Active Directory Schema Creation Fails with 0X0000213E
You can't create an object under the schema container. This usually means you're running as the wrong user or the schema master is unreachable.
1. You're Not a Schema Admin
This is the one I see the most. Someone tries to extend the schema using a tool like ADSI Edit or a custom script, and they get hit with 0X0000213E. The error code translates directly to: you can't create objects under the schema container because you don't belong to the Schema Admins group. That's not a suggestion — it's a hard block.
Windows Server 2019 and 2022 enforce this strictly. Even Domain Admins don't have permission by default. You need to be a member of the Schema Admins group, and the group must be added to the ACL of the schema container. Microsoft didn't change this behavior in recent builds, so if you're running Server 2016 or newer, this is almost certainly your issue.
How to check
- Open Active Directory Users and Computers.
- Go to the Builtin container and find Schema Admins.
- Check its members. If you're not listed, that's your problem.
Fix it
- Log in as a user who's already a Schema Admin (usually the original domain admin).

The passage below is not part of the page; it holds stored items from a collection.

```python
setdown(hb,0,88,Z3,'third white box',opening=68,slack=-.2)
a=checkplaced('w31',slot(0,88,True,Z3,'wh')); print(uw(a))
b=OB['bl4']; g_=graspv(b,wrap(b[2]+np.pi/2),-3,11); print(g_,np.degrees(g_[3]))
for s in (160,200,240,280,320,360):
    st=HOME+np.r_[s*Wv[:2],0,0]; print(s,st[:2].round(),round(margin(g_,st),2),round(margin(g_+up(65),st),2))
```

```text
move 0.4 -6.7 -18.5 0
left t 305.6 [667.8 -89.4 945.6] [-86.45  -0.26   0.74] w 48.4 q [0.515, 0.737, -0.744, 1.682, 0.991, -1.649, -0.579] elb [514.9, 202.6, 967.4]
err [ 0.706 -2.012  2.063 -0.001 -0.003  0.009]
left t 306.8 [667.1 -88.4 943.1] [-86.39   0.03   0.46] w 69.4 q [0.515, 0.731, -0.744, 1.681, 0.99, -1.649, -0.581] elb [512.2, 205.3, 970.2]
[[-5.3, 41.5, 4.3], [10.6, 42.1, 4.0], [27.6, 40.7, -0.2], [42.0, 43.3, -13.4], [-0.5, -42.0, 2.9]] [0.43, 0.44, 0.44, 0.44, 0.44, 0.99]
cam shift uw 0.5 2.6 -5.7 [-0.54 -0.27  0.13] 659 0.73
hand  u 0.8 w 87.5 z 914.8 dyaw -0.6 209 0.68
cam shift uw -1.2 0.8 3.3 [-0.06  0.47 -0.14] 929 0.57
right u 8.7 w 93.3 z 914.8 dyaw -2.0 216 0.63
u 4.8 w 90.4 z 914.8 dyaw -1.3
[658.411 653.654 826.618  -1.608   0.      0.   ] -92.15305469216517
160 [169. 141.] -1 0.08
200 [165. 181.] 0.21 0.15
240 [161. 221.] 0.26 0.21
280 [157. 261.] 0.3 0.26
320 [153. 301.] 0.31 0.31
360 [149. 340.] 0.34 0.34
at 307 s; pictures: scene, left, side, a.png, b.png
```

- Add your current account to the Schema Admins group. You can do that with ADUC or PowerShell:
Add-ADGroupMember -Identity "Schema Admins" -Members "your-username"
- Log out and log back in. That's mandatory — group membership changes don't take effect until you get a new Kerberos ticket.
Had a client last month whose entire AD schema extension for Exchange 2019 failed because the admin was only a Domain Admin. Quick group membership fix, twenty minutes of lost time, and we were back on track.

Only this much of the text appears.